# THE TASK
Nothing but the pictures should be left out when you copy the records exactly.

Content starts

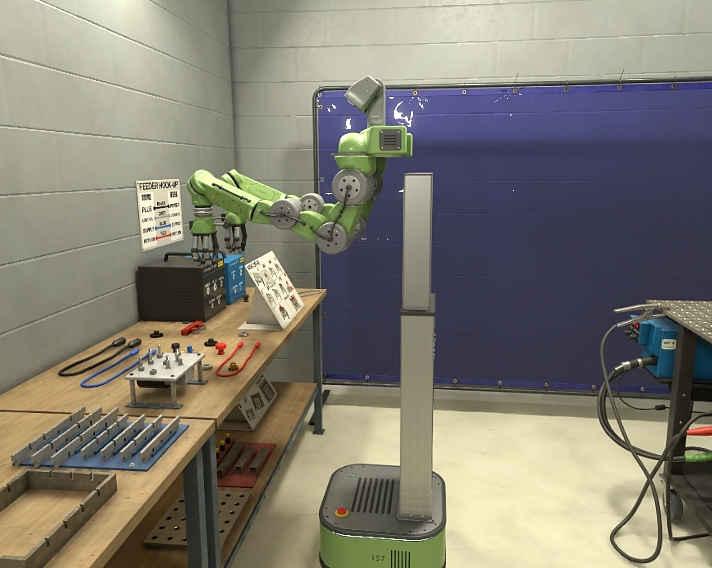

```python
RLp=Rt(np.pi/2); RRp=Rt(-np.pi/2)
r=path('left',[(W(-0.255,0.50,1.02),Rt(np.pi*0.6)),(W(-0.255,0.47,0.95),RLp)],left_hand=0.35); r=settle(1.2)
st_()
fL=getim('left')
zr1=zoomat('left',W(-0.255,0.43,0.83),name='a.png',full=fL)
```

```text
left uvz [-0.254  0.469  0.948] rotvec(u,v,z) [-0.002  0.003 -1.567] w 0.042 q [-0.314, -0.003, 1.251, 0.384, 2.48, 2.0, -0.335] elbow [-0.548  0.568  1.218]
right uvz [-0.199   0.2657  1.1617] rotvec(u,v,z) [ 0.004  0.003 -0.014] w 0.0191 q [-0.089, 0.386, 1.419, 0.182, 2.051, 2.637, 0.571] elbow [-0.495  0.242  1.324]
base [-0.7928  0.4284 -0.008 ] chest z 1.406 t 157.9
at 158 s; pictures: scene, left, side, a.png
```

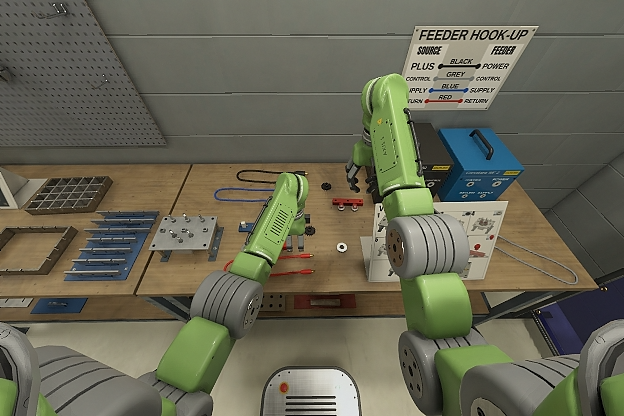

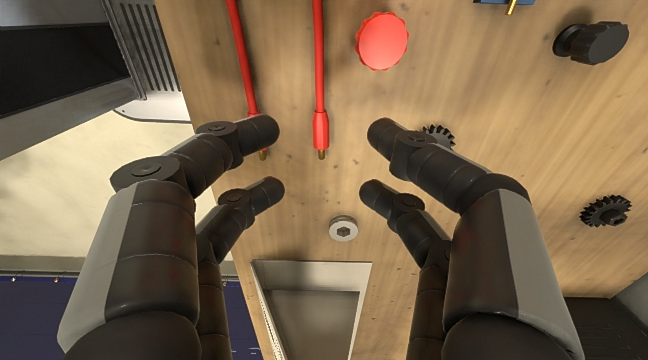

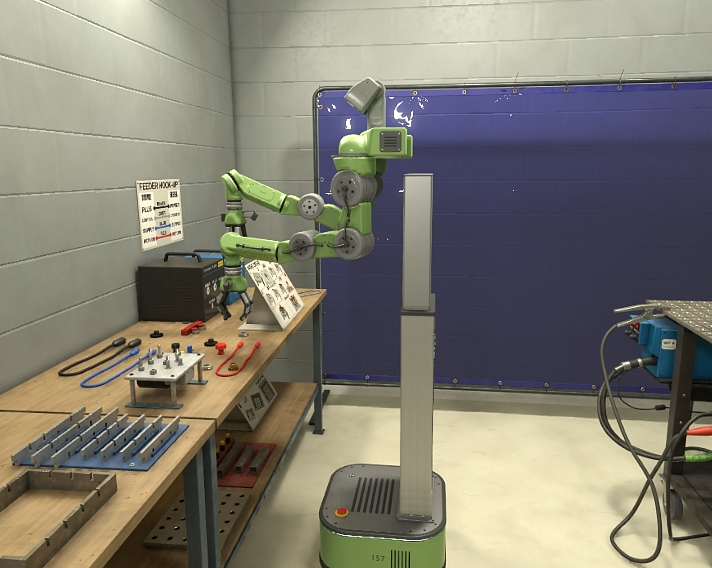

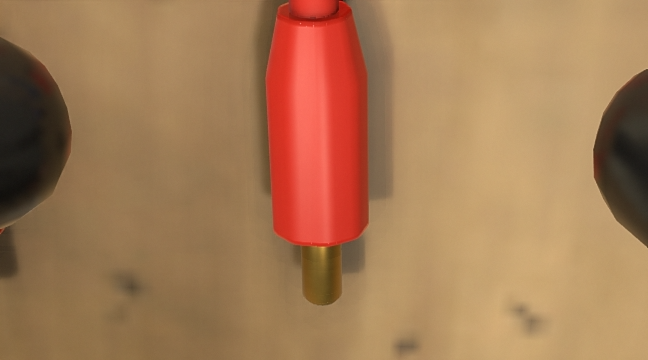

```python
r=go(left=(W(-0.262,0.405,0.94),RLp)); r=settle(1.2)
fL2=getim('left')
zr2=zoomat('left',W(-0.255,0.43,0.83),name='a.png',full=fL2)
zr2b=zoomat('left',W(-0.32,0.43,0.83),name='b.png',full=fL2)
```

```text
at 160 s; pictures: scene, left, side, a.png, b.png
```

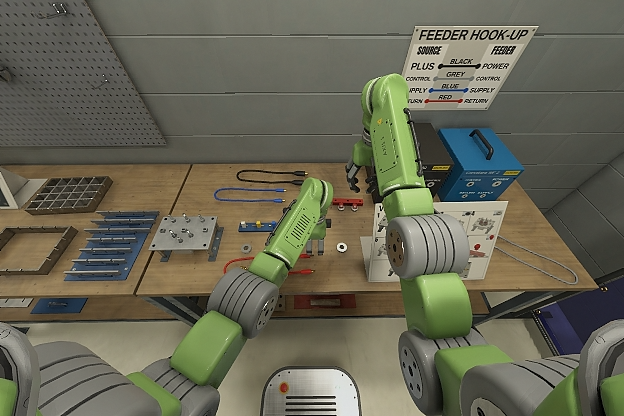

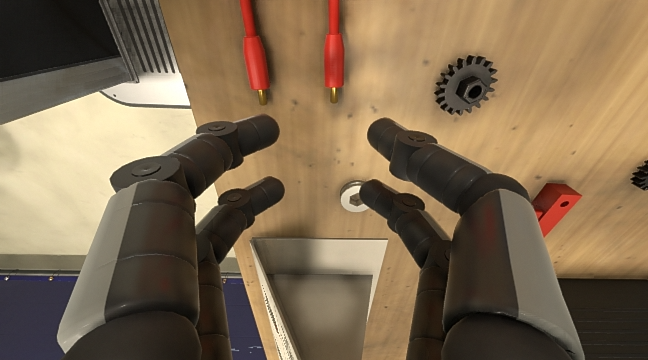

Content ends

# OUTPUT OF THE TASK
```python
RLp=Rt(np.pi/2); RRp=Rt(-np.pi/2)
r=path('left',[(W(-0.255,0.50,1.02),Rt(np.pi*0.6)),(W(-0.255,0.47,0.95),RLp)],left_hand=0.35); r=settle(1.2)
st_()
fL=getim('left')
zr1=zoomat('left',W(-0.255,0.43,0.83),name='a.png',full=fL)
```

```text
left uvz [-0.254  0.469  0.948] rotvec(u,v,z) [-0.002  0.003 -1.567] w 0.042 q [-0.314, -0.003, 1.251, 0.384, 2.48, 2.0, -0.335] elbow [-0.548  0.568  1.218]
right uvz [-0.199   0.2657  1.1617] rotvec(u,v,z) [ 0.004  0.003 -0.014] w 0.0191 q [-0.089, 0.386, 1.419, 0.182, 2.051, 2.637, 0.571] elbow [-0.495  0.242  1.324]
base [-0.7928  0.4284 -0.008 ] chest z 1.406 t 157.9
at 158 s; pictures: scene, left, side, a.png
```





```python
r=go(left=(W(-0.262,0.405,0.94),RLp)); r=settle(1.2)
fL2=getim('left')
zr2=zoomat('left',W(-0.255,0.43,0.83),name='a.png',full=fL2)
zr2b=zoomat('left',W(-0.32,0.43,0.83),name='b.png',full=fL2)
```

```text
at 160 s; pictures: scene, left, side, a.png, b.png
```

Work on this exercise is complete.